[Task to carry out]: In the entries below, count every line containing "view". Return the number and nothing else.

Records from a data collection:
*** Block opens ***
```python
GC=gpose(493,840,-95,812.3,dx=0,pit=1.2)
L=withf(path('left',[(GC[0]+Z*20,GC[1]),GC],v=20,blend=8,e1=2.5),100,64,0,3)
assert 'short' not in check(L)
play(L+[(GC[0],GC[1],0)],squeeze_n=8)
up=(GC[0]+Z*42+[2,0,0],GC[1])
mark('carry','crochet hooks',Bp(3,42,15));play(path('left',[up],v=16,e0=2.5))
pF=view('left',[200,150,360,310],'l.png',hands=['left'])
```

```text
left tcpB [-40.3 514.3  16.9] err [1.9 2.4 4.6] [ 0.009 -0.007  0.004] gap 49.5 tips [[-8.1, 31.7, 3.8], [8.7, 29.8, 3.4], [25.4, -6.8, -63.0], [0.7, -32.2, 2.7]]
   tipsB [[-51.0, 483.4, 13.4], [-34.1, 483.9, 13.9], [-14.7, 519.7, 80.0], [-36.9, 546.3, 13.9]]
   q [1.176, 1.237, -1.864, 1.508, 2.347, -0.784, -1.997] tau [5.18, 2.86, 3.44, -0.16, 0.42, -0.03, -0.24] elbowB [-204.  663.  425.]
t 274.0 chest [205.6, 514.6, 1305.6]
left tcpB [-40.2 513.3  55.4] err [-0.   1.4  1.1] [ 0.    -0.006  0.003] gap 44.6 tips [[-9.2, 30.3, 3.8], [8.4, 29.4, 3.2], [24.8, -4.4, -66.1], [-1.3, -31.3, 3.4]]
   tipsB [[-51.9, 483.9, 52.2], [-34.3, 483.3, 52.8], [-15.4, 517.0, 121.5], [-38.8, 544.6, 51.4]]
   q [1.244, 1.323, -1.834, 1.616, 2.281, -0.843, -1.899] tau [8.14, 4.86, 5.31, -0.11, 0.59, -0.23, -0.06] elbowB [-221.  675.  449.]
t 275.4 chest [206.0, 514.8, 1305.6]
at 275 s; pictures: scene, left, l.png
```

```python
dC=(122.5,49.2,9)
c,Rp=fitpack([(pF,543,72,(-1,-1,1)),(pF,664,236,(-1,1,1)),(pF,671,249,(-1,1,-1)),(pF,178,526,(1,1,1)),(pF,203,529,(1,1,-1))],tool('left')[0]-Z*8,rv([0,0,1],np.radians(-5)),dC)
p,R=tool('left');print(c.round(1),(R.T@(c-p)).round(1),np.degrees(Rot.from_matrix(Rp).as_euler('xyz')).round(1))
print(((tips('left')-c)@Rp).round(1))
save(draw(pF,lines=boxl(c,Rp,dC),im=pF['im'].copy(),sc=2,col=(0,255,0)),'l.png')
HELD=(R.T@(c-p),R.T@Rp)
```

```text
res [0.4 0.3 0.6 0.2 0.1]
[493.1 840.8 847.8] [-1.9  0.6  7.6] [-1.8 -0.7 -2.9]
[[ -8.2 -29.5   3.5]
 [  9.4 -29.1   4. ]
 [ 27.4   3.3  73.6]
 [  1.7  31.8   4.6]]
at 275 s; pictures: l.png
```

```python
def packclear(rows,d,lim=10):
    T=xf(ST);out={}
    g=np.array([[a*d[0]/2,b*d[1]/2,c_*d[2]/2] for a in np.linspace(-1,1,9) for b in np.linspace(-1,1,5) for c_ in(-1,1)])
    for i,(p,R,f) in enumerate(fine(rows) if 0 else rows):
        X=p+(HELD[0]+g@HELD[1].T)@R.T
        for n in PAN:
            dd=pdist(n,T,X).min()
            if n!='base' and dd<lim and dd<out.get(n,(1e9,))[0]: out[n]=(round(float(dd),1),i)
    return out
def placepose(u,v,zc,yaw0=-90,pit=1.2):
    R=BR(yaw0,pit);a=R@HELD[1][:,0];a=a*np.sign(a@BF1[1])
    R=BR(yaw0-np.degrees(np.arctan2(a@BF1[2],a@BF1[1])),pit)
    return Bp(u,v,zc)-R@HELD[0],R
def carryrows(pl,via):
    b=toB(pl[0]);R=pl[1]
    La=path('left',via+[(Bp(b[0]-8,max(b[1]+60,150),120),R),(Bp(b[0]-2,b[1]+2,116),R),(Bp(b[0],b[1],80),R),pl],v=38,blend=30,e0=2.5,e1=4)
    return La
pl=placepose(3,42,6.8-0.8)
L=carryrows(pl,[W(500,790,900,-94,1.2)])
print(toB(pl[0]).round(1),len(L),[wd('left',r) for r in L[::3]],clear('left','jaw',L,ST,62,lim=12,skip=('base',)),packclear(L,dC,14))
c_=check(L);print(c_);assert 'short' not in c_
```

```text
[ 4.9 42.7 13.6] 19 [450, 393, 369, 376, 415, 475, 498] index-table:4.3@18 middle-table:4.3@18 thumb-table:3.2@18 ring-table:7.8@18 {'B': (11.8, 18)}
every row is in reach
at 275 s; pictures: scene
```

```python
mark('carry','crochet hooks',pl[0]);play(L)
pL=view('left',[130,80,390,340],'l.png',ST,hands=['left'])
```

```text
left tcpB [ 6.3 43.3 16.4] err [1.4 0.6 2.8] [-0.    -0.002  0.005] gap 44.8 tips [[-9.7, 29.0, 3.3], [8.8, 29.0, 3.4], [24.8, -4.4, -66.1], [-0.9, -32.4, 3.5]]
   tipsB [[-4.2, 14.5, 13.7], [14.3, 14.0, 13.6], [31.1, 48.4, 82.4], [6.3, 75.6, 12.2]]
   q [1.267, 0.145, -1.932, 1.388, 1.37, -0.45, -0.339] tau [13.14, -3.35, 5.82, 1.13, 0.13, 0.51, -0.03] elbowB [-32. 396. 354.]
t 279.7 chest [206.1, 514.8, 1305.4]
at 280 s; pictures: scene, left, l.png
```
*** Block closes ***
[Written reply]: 2